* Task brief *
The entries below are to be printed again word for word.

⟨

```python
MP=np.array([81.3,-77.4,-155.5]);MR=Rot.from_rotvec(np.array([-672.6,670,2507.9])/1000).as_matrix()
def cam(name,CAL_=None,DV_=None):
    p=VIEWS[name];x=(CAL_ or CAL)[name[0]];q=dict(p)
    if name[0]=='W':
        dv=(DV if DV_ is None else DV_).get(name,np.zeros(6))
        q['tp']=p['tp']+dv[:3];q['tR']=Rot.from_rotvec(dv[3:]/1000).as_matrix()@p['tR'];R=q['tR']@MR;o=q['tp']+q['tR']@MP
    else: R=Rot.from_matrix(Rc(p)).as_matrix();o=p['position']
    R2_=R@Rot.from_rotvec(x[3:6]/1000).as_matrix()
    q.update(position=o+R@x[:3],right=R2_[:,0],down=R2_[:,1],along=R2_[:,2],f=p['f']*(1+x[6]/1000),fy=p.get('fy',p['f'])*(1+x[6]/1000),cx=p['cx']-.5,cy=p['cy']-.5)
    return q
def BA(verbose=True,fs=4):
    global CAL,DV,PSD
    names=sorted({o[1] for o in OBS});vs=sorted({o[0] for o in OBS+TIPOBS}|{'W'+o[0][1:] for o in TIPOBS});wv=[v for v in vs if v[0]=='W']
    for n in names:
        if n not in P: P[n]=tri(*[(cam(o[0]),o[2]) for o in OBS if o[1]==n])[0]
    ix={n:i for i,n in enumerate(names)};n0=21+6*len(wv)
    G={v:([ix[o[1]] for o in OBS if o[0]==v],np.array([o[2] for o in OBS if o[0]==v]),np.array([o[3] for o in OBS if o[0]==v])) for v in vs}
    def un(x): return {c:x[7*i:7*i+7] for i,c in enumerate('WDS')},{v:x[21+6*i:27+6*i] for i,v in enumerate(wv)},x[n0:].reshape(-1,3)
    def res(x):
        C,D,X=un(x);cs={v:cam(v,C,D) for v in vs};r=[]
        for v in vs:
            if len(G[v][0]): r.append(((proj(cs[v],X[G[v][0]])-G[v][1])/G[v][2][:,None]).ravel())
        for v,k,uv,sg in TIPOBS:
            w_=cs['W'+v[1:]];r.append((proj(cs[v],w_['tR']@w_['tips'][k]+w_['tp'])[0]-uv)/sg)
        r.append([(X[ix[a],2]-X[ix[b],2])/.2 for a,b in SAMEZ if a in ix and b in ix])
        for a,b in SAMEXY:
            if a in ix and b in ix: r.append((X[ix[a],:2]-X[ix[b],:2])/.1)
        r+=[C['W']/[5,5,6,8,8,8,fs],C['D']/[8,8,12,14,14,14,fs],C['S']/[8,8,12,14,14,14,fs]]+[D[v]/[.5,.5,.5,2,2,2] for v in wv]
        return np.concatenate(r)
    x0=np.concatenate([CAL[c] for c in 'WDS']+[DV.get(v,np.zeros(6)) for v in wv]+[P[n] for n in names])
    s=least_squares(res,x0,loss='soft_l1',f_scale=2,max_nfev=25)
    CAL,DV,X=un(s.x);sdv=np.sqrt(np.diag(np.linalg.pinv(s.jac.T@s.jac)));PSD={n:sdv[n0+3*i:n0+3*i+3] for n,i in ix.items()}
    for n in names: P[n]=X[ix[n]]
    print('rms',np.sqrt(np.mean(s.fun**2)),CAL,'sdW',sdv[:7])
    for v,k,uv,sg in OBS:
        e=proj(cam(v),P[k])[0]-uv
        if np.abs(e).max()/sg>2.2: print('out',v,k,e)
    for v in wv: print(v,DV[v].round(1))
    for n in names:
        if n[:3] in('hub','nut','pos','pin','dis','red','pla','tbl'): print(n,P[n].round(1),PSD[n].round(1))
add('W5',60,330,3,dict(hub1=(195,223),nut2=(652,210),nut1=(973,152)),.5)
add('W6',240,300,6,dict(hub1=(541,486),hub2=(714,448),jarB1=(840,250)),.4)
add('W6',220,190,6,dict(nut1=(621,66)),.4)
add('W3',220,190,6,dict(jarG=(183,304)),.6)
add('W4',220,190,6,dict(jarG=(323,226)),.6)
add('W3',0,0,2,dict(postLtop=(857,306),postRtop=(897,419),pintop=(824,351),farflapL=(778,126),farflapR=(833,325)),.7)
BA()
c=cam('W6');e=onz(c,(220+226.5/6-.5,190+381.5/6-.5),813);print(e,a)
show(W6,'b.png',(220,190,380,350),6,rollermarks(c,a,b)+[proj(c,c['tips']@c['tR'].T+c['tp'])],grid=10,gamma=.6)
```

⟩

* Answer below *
```python
MP=np.array([81.3,-77.4,-155.5]);MR=Rot.from_rotvec(np.array([-672.6,670,2507.9])/1000).as_matrix()
def cam(name,CAL_=None,DV_=None):
    p=VIEWS[name];x=(CAL_ or CAL)[name[0]];q=dict(p)
    if name[0]=='W':
        dv=(DV if DV_ is None else DV_).get(name,np.zeros(6))
        q['tp']=p['tp']+dv[:3];q['tR']=Rot.from_rotvec(dv[3:]/1000).as_matrix()@p['tR'];R=q['tR']@MR;o=q['tp']+q['tR']@MP
    else: R=Rot.from_matrix(Rc(p)).as_matrix();o=p['position']
    R2_=R@Rot.from_rotvec(x[3:6]/1000).as_matrix()
    q.update(position=o+R@x[:3],right=R2_[:,0],down=R2_[:,1],along=R2_[:,2],f=p['f']*(1+x[6]/1000),fy=p.get('fy',p['f'])*(1+x[6]/1000),cx=p['cx']-.5,cy=p['cy']-.5)
    return q
def BA(verbose=True,fs=4):
    global CAL,DV,PSD
    names=sorted({o[1] for o in OBS});vs=sorted({o[0] for o in OBS+TIPOBS}|{'W'+o[0][1:] for o in TIPOBS});wv=[v for v in vs if v[0]=='W']
    for n in names:
        if n not in P: P[n]=tri(*[(cam(o[0]),o[2]) for o in OBS if o[1]==n])[0]
    ix={n:i for i,n in enumerate(names)};n0=21+6*len(wv)
    G={v:([ix[o[1]] for o in OBS if o[0]==v],np.array([o[2] for o in OBS if o[0]==v]),np.array([o[3] for o in OBS if o[0]==v])) for v in vs}
    def un(x): return {c:x[7*i:7*i+7] for i,c in enumerate('WDS')},{v:x[21+6*i:27+6*i] for i,v in enumerate(wv)},x[n0:].reshape(-1,3)
    def res(x):
        C,D,X=un(x);cs={v:cam(v,C,D) for v in vs};r=[]
        for v in vs:
            if len(G[v][0]): r.append(((proj(cs[v],X[G[v][0]])-G[v][1])/G[v][2][:,None]).ravel())
        for v,k,uv,sg in TIPOBS:
            w_=cs['W'+v[1:]];r.append((proj(cs[v],w_['tR']@w_['tips'][k]+w_['tp'])[0]-uv)/sg)
        r.append([(X[ix[a],2]-X[ix[b],2])/.2 for a,b in SAMEZ if a in ix and b in ix])
        for a,b in SAMEXY:
            if a in ix and b in ix: r.append((X[ix[a],:2]-X[ix[b],:2])/.1)
        r+=[C['W']/[5,5,6,8,8,8,fs],C['D']/[8,8,12,14,14,14,fs],C['S']/[8,8,12,14,14,14,fs]]+[D[v]/[.5,.5,.5,2,2,2] for v in wv]
        return np.concatenate(r)
    x0=np.concatenate([CAL[c] for c in 'WDS']+[DV.get(v,np.zeros(6)) for v in wv]+[P[n] for n in names])
    s=least_squares(res,x0,loss='soft_l1',f_scale=2,max_nfev=25)
    CAL,DV,X=un(s.x);sdv=np.sqrt(np.diag(np.linalg.pinv(s.jac.T@s.jac)));PSD={n:sdv[n0+3*i:n0+3*i+3] for n,i in ix.items()}
    for n in names: P[n]=X[ix[n]]
    print('rms',np.sqrt(np.mean(s.fun**2)),CAL,'sdW',sdv[:7])
    for v,k,uv,sg in OBS:
        e=proj(cam(v),P[k])[0]-uv
        if np.abs(e).max()/sg>2.2: print('out',v,k,e)
    for v in wv: print(v,DV[v].round(1))
    for n in names:
        if n[:3] in('hub','nut','pos','pin','dis','red','pla','tbl'): print(n,P[n].round(1),PSD[n].round(1))
add('W5',60,330,3,dict(hub1=(195,223),nut2=(652,210),nut1=(973,152)),.5)
add('W6',240,300,6,dict(hub1=(541,486),hub2=(714,448),jarB1=(840,250)),.4)
add('W6',220,190,6,dict(nut1=(621,66)),.4)
add('W3',220,190,6,dict(jarG=(183,304)),.6)
add('W4',220,190,6,dict(jarG=(323,226)),.6)
add('W3',0,0,2,dict(postLtop=(857,306),postRtop=(897,419),pintop=(824,351),farflapL=(778,126),farflapR=(833,325)),.7)
BA()
c=cam('W6');e=onz(c,(220+226.5/6-.5,190+381.5/6-.5),813);print(e,a)
show(W6,'b.png',(220,190,380,350),6,rollermarks(c,a,b)+[proj(c,c['tips']@c['tR'].T+c['tp'])],grid=10,gamma=.6)
```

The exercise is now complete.